The next day, Reams arrived at the theater to find Channing back in her original costume, high-heeled boots and all.

“I said, ‘You can’t do that, you heard what the doctor said,'” Reams recalled. “And then she said — in that voice of hers — ‘Isn’t it a miracle what a good review can do?’

“She wore her heeled boots from that point on,” he said.

— She once set Bernadette Peters straight

“A few years ago I was performing in Palm Springs, and Carol was in the audience,” Peters said in an email. “I introduced her and said, ‘Can you believe she’s going to be 94?’ Just then I heard this very strong voice correcting me: ’95!'”

“She had humor,” Peters said, “and personified the love of performing.”

— Celebrities are honoring her on Twitter

Comedian Sandra Bernhard was one of the first to take to Twitter to mourn and extol Channing, whom Bernhard called her “incredible original inspiration.”

“I saw her in Hello Dolly when I was 8 and she changed my DNA,” Bernhard wrote.

TV host and commentator S.E. Cupp referred to Channing as a “Broadway empress.”

“Raspy-voiced chanteuse, our beloved Dolly Levi, the first solo Super Bowl performer, AIDS and Actors’ champion, target of Nixon’s enemies list...all around bad ass,” Cupp tweeted.

— She celebrated at Subway

Dori Berinstein, a Broadway producer who directed the documentary “'Carol Channing: Larger Than Life,” described her as someone who stood by people with AIDS at a time when that was rare, as a vocal supporter of civil rights, and as a public figure who was “very, very proud to be on Nixon’s enemies list.”

“To Carol, every night was opening night,” she said.

When several years of shooting for the documentary was finally complete, Berinstein wanted to take Carol and her husband, Harry Kullijian, out to dinner.

“I had these restaurants in mind that were really special,” Berinstein recalled.

“But Carol wanted to go to Subway,” she said. “She was so completely down to earth.

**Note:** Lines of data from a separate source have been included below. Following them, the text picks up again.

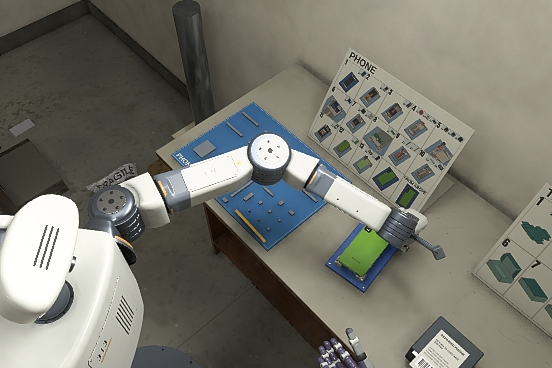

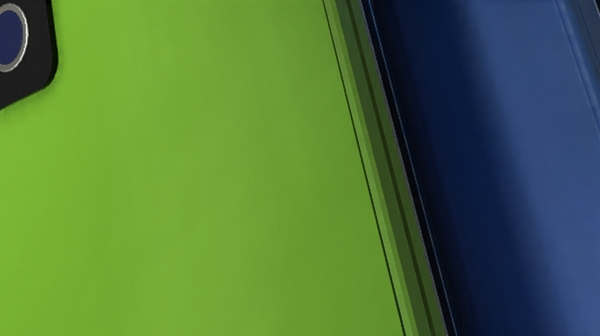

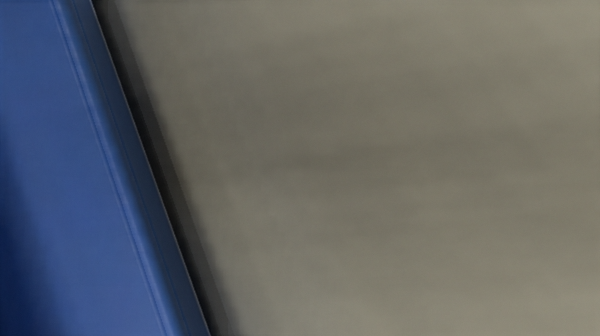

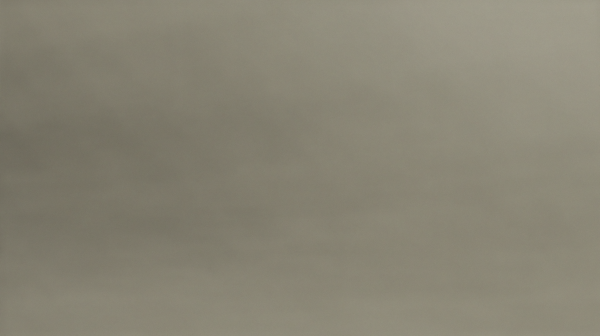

So off we went to Subway.”

She said Channing ordered a turkey sub.

She rarely missed a promotional opportunity

Joshua Ellis, Channing’s publicist for many years, said that part of his job was to monitor what they called the Channing Art: file cabinets filled with hundreds of pictures of Channing with famous people, including actors, politicians, athletes — anybody. When a celebrated person died, his office was to send copies of Channing with that person to news outlets including The New York Times, the New York Post and the Daily News.

“She was larger than life onstage and offstage,” Ellis said. “It wasn’t like you came backstage and somehow she was diminished in size. Some actors are quite big onstage but kind of small offstage. She was big all the time.

“And I truly believe she would do absolutely anything to publicize whatever show she was in,” he said.

He recalled that she was once asked to make a presentation to 5,000 Brownies, the junior Girl Scouts, in Central Park. He remembered wondering what she would possibly have to say to thousands of little girls who probably had no idea who she was. It was 9 a.m. on a roasting hot Saturday when she took the stage.

“She knew who the woman was who founded the Girl Scout movement — whose name I do not remember,” Ellis said. “She said that she was a woman of independent thought, very much like the character she played, Lorelei Lee, in ‘Gentlemen Prefer Blondes’ — she was pushing her show and found a connection between the Brownies and Lorelei Lee!”